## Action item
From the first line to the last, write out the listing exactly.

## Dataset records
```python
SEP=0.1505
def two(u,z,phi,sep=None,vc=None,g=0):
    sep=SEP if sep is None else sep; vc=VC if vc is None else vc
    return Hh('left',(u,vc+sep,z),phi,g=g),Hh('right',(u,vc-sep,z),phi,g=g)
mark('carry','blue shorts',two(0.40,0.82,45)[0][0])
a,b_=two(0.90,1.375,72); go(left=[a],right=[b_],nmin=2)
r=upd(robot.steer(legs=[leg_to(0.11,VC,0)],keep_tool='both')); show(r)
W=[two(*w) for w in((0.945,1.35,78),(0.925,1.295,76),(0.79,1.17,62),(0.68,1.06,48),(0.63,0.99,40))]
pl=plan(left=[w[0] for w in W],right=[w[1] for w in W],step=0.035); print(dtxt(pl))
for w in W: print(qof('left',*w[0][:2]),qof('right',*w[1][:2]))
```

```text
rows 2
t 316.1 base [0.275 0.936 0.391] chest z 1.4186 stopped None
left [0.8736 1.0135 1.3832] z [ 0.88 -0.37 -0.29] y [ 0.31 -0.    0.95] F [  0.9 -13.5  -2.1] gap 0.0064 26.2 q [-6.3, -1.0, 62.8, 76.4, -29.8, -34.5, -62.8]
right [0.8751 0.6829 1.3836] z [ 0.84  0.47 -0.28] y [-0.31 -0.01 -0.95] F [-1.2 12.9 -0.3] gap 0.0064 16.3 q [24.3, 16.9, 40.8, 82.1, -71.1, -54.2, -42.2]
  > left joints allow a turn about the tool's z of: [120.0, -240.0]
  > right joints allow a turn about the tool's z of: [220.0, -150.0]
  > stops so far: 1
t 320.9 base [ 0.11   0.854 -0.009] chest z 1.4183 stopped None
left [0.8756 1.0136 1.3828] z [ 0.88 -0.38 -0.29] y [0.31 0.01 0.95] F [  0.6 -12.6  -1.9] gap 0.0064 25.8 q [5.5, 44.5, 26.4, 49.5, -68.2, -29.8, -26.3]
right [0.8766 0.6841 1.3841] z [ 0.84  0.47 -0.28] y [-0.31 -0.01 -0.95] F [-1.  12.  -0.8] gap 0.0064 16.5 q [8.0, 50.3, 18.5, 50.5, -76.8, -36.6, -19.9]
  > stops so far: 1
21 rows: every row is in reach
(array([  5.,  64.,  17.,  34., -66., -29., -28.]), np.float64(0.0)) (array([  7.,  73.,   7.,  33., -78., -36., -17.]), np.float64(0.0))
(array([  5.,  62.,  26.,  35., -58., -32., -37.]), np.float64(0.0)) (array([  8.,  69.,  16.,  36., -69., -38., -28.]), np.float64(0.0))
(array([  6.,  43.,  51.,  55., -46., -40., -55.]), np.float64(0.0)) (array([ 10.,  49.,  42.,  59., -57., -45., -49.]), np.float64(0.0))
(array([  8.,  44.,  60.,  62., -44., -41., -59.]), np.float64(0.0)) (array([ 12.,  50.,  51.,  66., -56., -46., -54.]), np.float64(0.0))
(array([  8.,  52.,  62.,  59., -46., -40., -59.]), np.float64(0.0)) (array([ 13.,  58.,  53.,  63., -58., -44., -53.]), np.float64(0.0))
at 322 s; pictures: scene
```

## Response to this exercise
```python
SEP=0.1505
def two(u,z,phi,sep=None,vc=None,g=0):
    sep=SEP if sep is None else sep; vc=VC if vc is None else vc
    return Hh('left',(u,vc+sep,z),phi,g=g),Hh('right',(u,vc-sep,z),phi,g=g)
mark('carry','blue shorts',two(0.40,0.82,45)[0][0])
a,b_=two(0.90,1.375,72); go(left=[a],right=[b_],nmin=2)
r=upd(robot.steer(legs=[leg_to(0.11,VC,0)],keep_tool='both')); show(r)
W=[two(*w) for w in((0.945,1.35,78),(0.925,1.295,76),(0.79,1.17,62),(0.68,1.06,48),(0.63,0.99,40))]
pl=plan(left=[w[0] for w in W],right=[w[1] for w in W],step=0.035); print(dtxt(pl))
for w in W: print(qof('left',*w[0][:2]),qof('right',*w[1][:2]))
```

```text
rows 2
t 316.1 base [0.275 0.936 0.391] chest z 1.4186 stopped None
left [0.8736 1.0135 1.3832] z [ 0.88 -0.37 -0.29] y [ 0.31 -0.    0.95] F [  0.9 -13.5  -2.1] gap 0.0064 26.2 q [-6.3, -1.0, 62.8, 76.4, -29.8, -34.5, -62.8]
right [0.8751 0.6829 1.3836] z [ 0.84  0.47 -0.28] y [-0.31 -0.01 -0.95] F [-1.2 12.9 -0.3] gap 0.0064 16.3 q [24.3, 16.9, 40.8, 82.1, -71.1, -54.2, -42.2]
  > left joints allow a turn about the tool's z of: [120.0, -240.0]
  > right joints allow a turn about the tool's z of: [220.0, -150.0]
  > stops so far: 1
t 320.9 base [ 0.11   0.854 -0.009] chest z 1.4183 stopped None
left [0.8756 1.0136 1.3828] z [ 0.88 -0.38 -0.29] y [0.31 0.01 0.95] F [  0.6 -12.6  -1.9] gap 0.0064 25.8 q [5.5, 44.5, 26.4, 49.5, -68.2, -29.8, -26.3]
right [0.8766 0.6841 1.3841] z [ 0.84  0.47 -0.28] y [-0.31 -0.01 -0.95] F [-1.  12.  -0.8] gap 0.0064 16.5 q [8.0, 50.3, 18.5, 50.5, -76.8, -36.6, -19.9]
  > stops so far: 1
21 rows: every row is in reach
(array([  5.,  64.,  17.,  34., -66., -29., -28.]), np.float64(0.0)) (array([  7.,  73.,   7.,  33., -78., -36., -17.]), np.float64(0.0))
(array([  5.,  62.,  26.,  35., -58., -32., -37.]), np.float64(0.0)) (array([  8.,  69.,  16.,  36., -69., -38., -28.]), np.float64(0.0))
(array([  6.,  43.,  51.,  55., -46., -40., -55.]), np.float64(0.0)) (array([ 10.,  49.,  42.,  59., -57., -45., -49.]), np.float64(0.0))
(array([  8.,  44.,  60.,  62., -44., -41., -59.]), np.float64(0.0)) (array([ 12.,  50.,  51.,  66., -56., -46., -54.]), np.float64(0.0))
(array([  8.,  52.,  62.,  59., -46., -40., -59.]), np.float64(0.0)) (array([ 13.,  58.,  53.,  63., -58., -44., -53.]), np.float64(0.0))
at 322 s; pictures: scene
```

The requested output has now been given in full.